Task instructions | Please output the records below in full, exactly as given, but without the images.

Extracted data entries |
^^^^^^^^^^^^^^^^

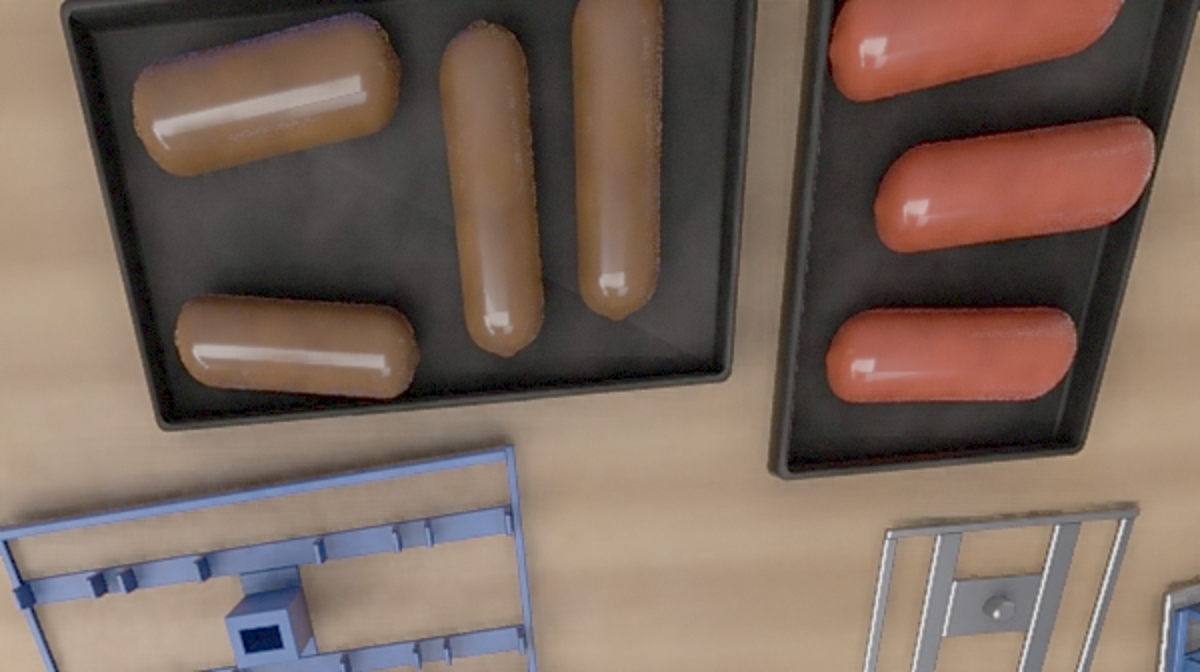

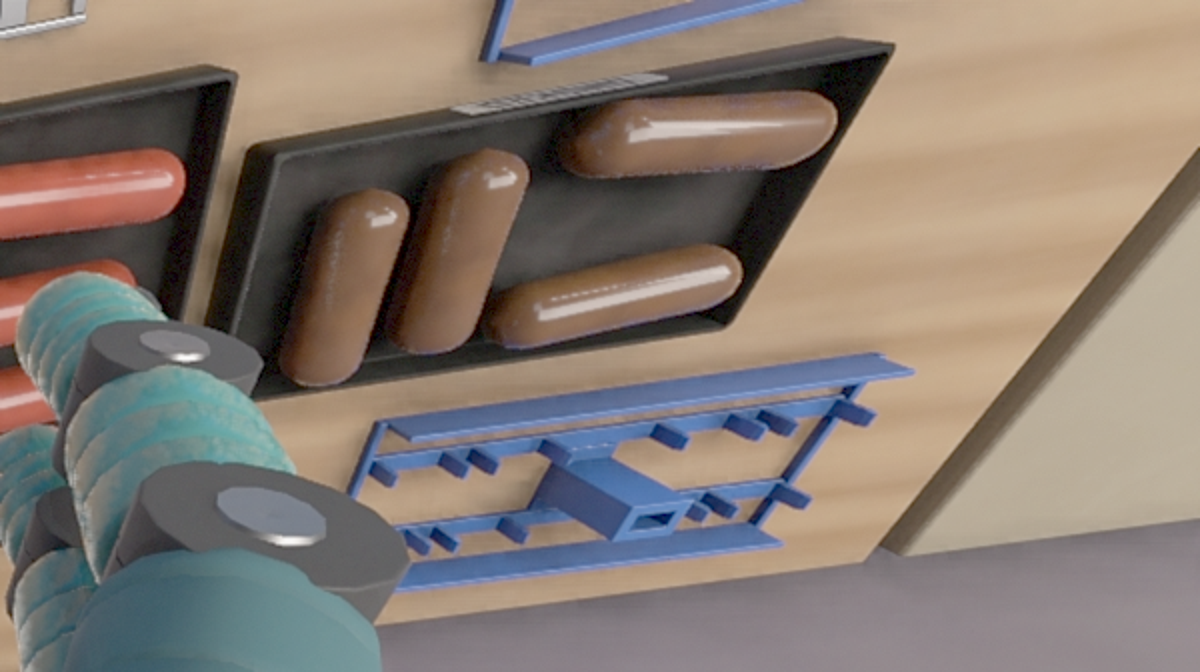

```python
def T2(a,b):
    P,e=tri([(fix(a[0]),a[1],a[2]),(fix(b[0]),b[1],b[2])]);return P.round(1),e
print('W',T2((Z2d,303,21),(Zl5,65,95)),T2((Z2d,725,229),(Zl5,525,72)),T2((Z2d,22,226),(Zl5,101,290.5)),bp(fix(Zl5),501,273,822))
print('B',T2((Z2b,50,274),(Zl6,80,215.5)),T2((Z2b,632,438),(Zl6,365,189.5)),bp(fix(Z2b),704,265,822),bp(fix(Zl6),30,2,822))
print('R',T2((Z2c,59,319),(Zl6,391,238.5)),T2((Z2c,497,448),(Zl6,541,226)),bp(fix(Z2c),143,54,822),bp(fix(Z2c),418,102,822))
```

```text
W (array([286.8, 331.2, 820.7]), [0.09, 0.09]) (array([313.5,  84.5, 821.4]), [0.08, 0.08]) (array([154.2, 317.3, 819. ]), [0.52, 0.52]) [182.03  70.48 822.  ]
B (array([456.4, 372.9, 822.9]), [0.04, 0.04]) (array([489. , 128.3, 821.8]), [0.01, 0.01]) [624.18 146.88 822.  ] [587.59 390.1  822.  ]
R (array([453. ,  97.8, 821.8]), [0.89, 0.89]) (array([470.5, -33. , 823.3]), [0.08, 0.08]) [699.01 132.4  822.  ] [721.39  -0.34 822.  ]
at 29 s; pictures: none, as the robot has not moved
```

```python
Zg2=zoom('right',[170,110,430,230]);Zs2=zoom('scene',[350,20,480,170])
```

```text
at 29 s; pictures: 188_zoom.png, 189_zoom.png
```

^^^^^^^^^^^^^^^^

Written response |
```python
def T2(a,b):
    P,e=tri([(fix(a[0]),a[1],a[2]),(fix(b[0]),b[1],b[2])]);return P.round(1),e
print('W',T2((Z2d,303,21),(Zl5,65,95)),T2((Z2d,725,229),(Zl5,525,72)),T2((Z2d,22,226),(Zl5,101,290.5)),bp(fix(Zl5),501,273,822))
print('B',T2((Z2b,50,274),(Zl6,80,215.5)),T2((Z2b,632,438),(Zl6,365,189.5)),bp(fix(Z2b),704,265,822),bp(fix(Zl6),30,2,822))
print('R',T2((Z2c,59,319),(Zl6,391,238.5)),T2((Z2c,497,448),(Zl6,541,226)),bp(fix(Z2c),143,54,822),bp(fix(Z2c),418,102,822))
```

```text
W (array([286.8, 331.2, 820.7]), [0.09, 0.09]) (array([313.5,  84.5, 821.4]), [0.08, 0.08]) (array([154.2, 317.3, 819. ]), [0.52, 0.52]) [182.03  70.48 822.  ]
B (array([456.4, 372.9, 822.9]), [0.04, 0.04]) (array([489. , 128.3, 821.8]), [0.01, 0.01]) [624.18 146.88 822.  ] [587.59 390.1  822.  ]
R (array([453. ,  97.8, 821.8]), [0.89, 0.89]) (array([470.5, -33. , 823.3]), [0.08, 0.08]) [699.01 132.4  822.  ] [721.39  -0.34 822.  ]
at 29 s; pictures: none, as the robot has not moved
```

```python
Zg2=zoom('right',[170,110,430,230]);Zs2=zoom('scene',[350,20,480,170])
```

```text
at 29 s; pictures: 188_zoom.png, 189_zoom.png
```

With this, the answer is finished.